L’occasion pour Michel et Bernard de partager avec leurs hôtes leur passion pour la région, ses bois sacrés où ont encore lieu des cultes animistes séculaires, son architecture unique, ses artisans, notamment les tisserands connus dans le monde entier pour les saris colorés qui sortent de leurs ateliers, les sculpteurs de bois…
Tout cela autour des repas que les architectes partagent avec leurs hôtes. « On a adapté la cuisine du Chettinad. C’est une cuisine assez riche et on allège en matières grasses et en sel. En fait, on cuisine des choses qu’on adore, de la cuisine indienne revisitée. Un Indien qui vient manger chez nous s’attend soit à un repas français, soit à manger quelque chose en décalage avec la tradition. Bon, c’est clair, ça ne marche pas avec un ayatollah de la cuisine strictement indienne. »

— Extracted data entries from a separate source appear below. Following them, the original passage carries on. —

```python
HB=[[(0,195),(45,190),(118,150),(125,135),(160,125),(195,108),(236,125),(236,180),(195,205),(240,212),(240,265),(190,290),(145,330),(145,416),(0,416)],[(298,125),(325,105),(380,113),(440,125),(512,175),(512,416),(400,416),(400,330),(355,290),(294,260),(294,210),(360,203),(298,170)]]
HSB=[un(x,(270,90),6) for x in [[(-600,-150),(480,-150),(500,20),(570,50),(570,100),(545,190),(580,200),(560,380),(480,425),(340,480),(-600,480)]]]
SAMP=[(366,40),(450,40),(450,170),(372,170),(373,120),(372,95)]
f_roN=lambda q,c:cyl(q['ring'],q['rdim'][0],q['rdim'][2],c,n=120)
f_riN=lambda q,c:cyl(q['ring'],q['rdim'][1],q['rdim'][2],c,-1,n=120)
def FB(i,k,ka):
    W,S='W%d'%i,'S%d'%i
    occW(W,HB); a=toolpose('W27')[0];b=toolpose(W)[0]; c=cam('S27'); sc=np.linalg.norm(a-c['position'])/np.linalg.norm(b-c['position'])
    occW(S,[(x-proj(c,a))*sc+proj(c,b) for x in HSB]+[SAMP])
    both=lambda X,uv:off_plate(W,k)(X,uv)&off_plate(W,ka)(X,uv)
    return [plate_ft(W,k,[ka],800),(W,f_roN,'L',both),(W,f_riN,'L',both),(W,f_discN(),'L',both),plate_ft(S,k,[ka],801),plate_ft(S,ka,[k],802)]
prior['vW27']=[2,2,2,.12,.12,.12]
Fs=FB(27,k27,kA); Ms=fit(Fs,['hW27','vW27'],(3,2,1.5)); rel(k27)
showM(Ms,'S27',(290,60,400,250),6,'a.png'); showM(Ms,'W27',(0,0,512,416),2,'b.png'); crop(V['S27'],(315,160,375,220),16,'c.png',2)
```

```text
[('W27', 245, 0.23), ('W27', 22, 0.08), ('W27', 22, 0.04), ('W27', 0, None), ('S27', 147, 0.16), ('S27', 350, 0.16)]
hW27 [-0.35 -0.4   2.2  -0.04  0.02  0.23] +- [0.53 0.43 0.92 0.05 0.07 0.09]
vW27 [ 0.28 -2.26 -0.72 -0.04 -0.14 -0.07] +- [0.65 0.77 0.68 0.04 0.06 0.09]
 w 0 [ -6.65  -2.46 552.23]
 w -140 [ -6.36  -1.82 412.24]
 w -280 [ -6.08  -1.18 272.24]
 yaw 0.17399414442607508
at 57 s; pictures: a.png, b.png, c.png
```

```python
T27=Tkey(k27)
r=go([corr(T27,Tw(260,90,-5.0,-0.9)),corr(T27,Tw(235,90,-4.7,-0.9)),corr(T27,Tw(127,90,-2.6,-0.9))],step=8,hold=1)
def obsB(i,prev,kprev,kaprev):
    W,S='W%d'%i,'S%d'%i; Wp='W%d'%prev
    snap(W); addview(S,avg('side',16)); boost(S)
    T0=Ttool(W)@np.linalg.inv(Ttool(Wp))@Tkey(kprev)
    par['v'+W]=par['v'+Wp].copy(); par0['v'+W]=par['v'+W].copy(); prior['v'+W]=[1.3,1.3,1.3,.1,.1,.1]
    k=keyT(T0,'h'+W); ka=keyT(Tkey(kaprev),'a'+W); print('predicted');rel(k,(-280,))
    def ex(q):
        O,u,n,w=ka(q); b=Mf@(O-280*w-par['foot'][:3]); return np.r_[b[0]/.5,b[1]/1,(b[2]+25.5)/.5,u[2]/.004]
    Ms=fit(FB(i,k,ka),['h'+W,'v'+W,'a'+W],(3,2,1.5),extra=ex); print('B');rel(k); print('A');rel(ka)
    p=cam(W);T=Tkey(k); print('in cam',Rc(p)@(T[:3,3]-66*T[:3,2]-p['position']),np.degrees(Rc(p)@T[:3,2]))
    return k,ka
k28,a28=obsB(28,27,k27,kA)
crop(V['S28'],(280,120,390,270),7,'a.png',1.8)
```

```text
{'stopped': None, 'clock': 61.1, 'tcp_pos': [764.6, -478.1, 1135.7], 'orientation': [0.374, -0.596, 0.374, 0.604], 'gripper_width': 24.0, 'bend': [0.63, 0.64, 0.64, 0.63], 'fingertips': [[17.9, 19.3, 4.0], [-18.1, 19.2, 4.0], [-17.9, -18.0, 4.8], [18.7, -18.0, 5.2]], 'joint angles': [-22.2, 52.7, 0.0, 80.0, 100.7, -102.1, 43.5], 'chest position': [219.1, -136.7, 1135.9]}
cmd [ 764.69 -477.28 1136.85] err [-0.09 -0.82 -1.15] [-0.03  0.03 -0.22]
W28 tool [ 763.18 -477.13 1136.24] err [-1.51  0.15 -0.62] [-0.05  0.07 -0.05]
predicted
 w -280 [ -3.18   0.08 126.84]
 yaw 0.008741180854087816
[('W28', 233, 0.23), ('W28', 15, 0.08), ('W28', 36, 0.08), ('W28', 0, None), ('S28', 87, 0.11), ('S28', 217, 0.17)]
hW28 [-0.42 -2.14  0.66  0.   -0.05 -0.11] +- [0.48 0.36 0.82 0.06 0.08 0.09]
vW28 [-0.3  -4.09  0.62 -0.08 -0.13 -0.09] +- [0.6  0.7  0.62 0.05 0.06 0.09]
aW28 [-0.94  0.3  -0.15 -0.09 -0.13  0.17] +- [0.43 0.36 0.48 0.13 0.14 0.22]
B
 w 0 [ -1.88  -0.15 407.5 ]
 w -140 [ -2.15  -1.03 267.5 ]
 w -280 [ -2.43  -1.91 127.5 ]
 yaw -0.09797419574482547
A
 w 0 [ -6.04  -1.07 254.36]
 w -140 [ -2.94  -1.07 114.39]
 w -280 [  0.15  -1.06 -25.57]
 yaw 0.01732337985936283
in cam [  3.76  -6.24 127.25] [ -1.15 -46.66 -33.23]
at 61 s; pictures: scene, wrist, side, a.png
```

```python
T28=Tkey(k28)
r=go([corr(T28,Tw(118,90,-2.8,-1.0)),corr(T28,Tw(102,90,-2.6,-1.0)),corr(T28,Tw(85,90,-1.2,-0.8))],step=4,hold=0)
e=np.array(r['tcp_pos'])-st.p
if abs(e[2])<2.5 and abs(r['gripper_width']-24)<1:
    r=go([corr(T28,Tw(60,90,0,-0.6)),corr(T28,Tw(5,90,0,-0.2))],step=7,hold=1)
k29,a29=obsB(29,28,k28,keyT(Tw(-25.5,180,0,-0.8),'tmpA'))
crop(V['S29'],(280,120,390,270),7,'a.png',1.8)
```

Une vie différente… mais pas plus simple qu’avant
Ouvert depuis Noël 2010, Saratha Vilas a vécu des moments difficiles : « C’est inimaginable le nombre de licences, d’impôts, de déclaration, de complexité… On ne fait pas gaffe au départ, mais le mauvais rang de l’Inde en business ease n’est pas volé. En France, la déclaration de TVA, c’était barbant. Mais ici, c’est multiplié par mille. Toutes les démarches nous prennent une énergie considérable. On voudrait évoluer plus vite, travailler à d’autres projets, mais on est absorbé par ça. Et je ne parle que des démarches de base. »
Par exemple, « pour les chambres d’hôtel, luxury tax et autres représentent 20 % du prix comme en France. Mais on doit remplir trois déclarations distinctes à chaque fois, sans compter tous les impôts indirects. Quand on fait une remise sur une chambre, la luxury tax est calculée sur le tarif plein, tandis que la service tax est proportionnelle au prix payé. »
De quoi s’y perdre, pour des étrangers et même pour des Indiens. Michel et Bernard ont eu recours à trois experts comptables avant de trouver celui qui a su reprendre en main leur comptabilité. «Mais il faut suivre de toute façon ce qui se passe. Tout le monde a fait des erreurs : la banque, l’expert comptable, le secretary company. Sauf que le responsable, c’est vous et c’est donc à vous de corriger les erreurs. Et cela peut prendre des années. »
Pas de quoi faire renoncer Michel et Bernard qui viennent d’acquérir un terrain près d’une magnifique plage de sable blanc à une centaine de kilomètres de Saratha Vilas. Leur nouvelle idée : mettre sur pied un éco-village de luxe. Une autre aventure en perspective.